Italy’s
grand plan to meet NATO target: A €13.5B bridge to Sicily
Meloni’s
deputy prime ministers are keen to class the bridge as a NATO-related project.
But does it really mesh with Europe’s military goals?
June 30,
2025 4:17 am CET
By Tommaso
Lecca, Ben Munster and Martina Sapio
Faced with a
daunting new NATO spending target, Italian politicians are proposing that a
long-discussed €13.5 billion bridge to Sicily should be defined as military
expenditure.
Rome is one
of NATO's lowest military spenders — only targeting 1.49 percent of gross
domestic product on its military last year.
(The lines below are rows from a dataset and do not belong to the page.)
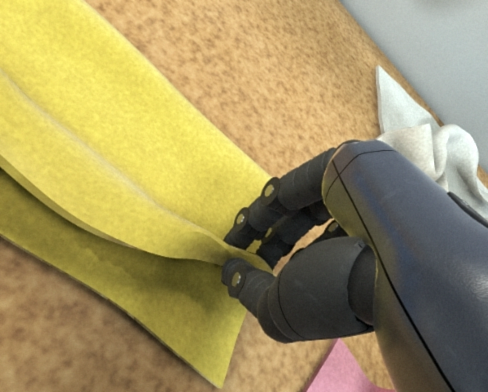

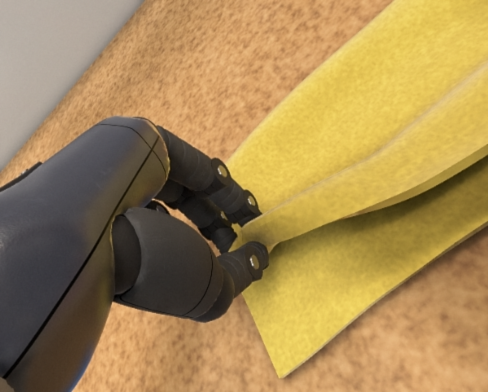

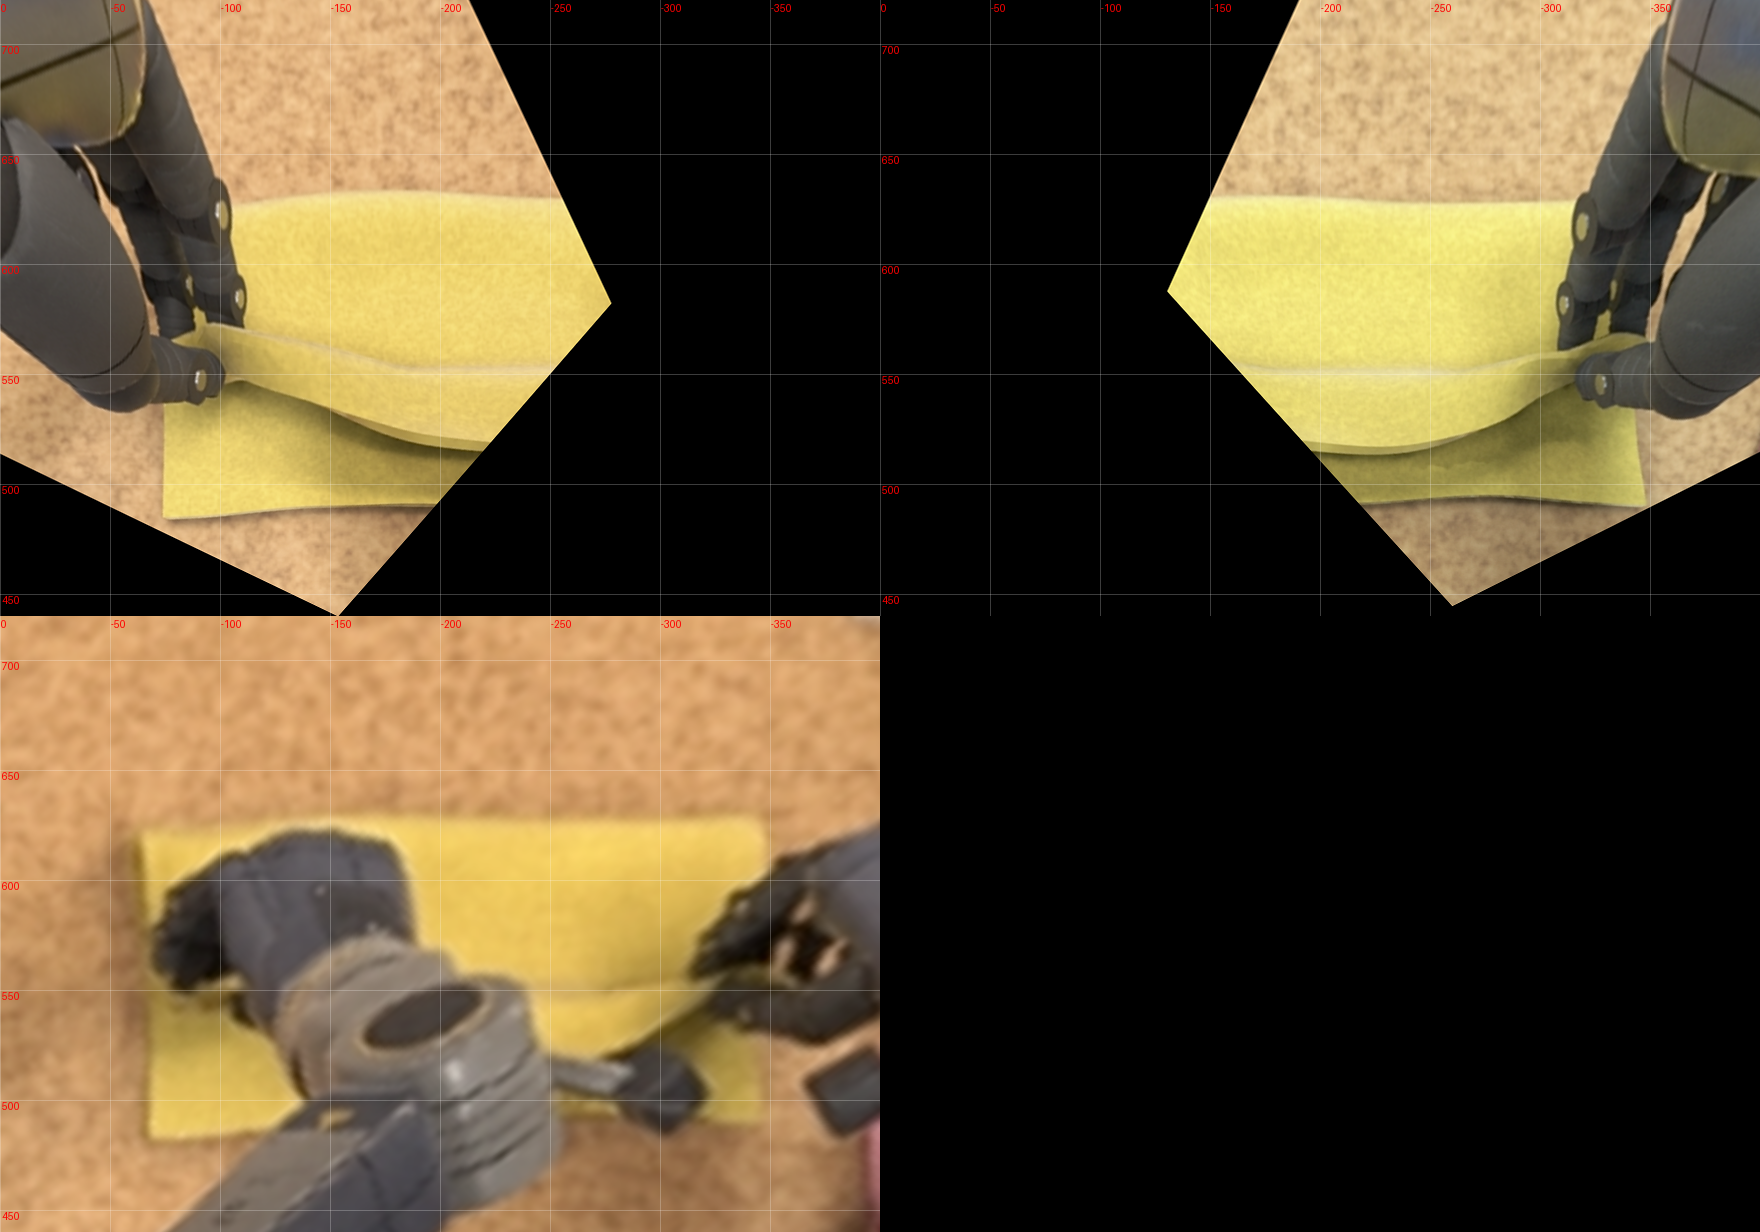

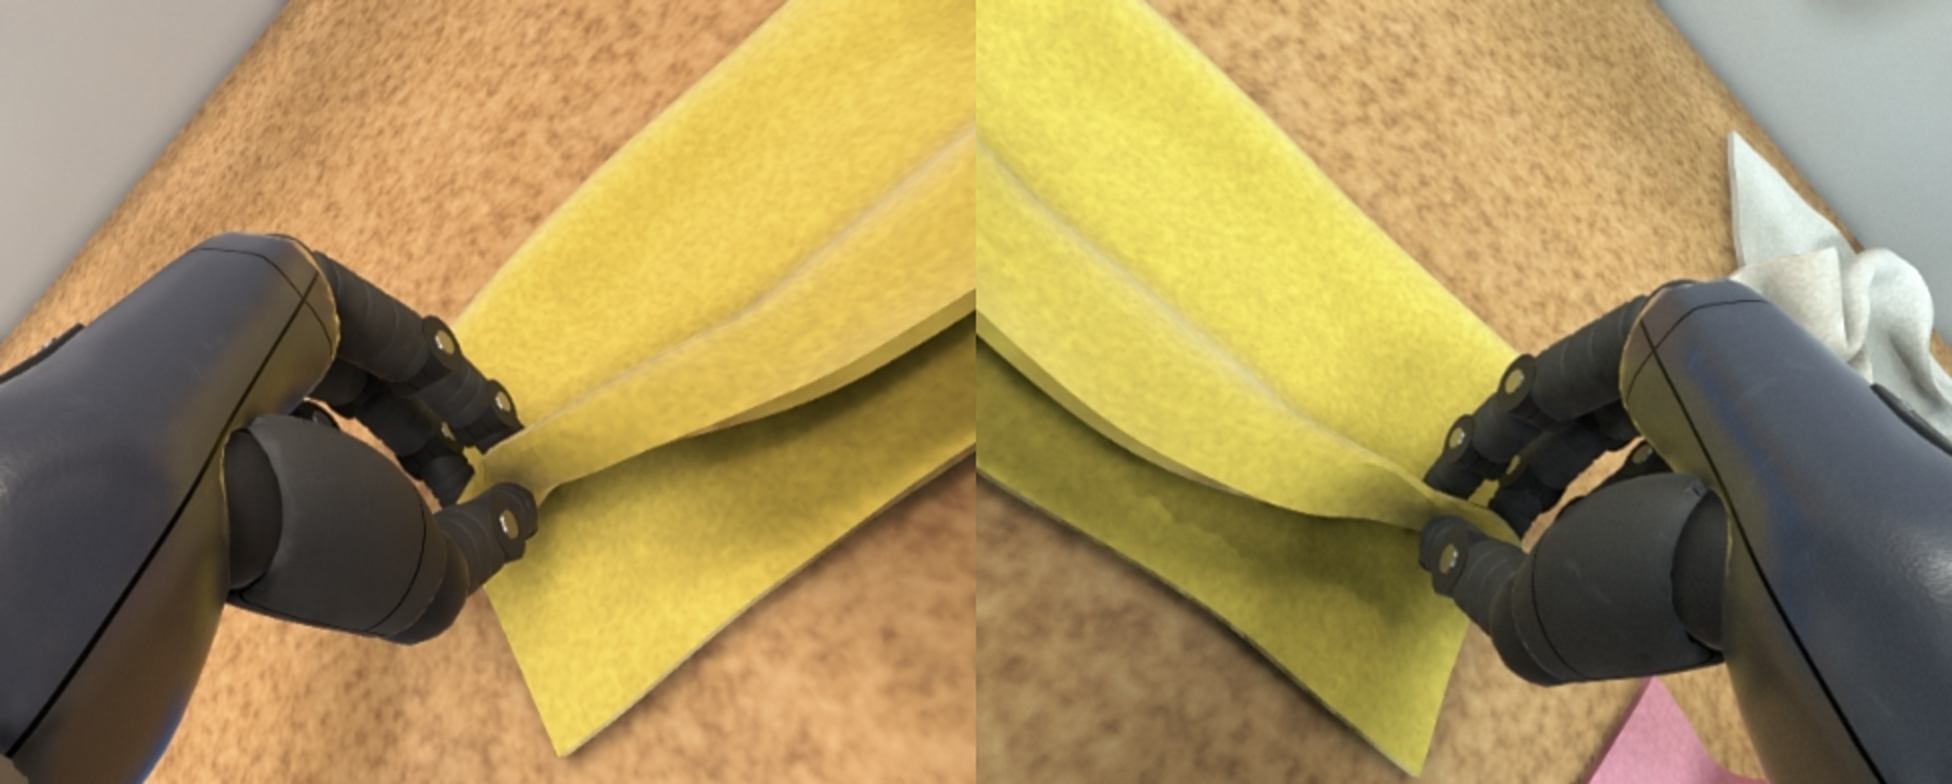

That makes the new goal of 5
percent by 2035 seem out of reach.
And that's
where the bridge could help.
The
government of Giorgia Meloni is keen to advance with the pharaonic scheme to
span the Strait of Messina with what would be world's longest suspension bridge
— a project that has been the dream of the Romans, dictator Benito Mussolini
and former Prime Minister Silvio Berlusconi.
Both Foreign
Minister Antonio Tajani and Infrastructure Minister Matteo Salvini, Meloni's
deputy prime ministers, are playing up the notion that the bridge has a
strategic value to NATO rather than a purely economic role — a point that was
also stressed in a government report in April.
A government
official stressed no formal decision had been made on the classification of the
bridge as a security project, but said further talks would likely be held soon
to “see how feasible this feels.” The idea could be politically useful for
Meloni as she struggles to convince a war-wary public of the need for major
defense outlays at a time when Italy is already inching toward austerity.
There are
some clear grounds on which Italy might be able to build a case for the bridge.
Of the 5 percent of GDP NATO target, only 3.5 percent needs to be core defense
spending, while 1.5 percent can be steered to broader strategic resilience such
as infrastructure.
An Italian
Treasury official also suggested that branding the bridge as a military project
would help the government overcome some of the economic and technical barriers
that have stopped it being built in the past.
For decades,
efforts to build the bridge — with a estimated central span of 3.3 kilometers —
have repeatedly run into problems of costs, the difficulties of operating in a
seismic zone and the challenge of displacing people.
The new
designation would “override bureaucratic obstacles, litigation with local
authorities that could challenge the government in court claiming that the
bridge will damage disproportionately their land,” the Treasury official said.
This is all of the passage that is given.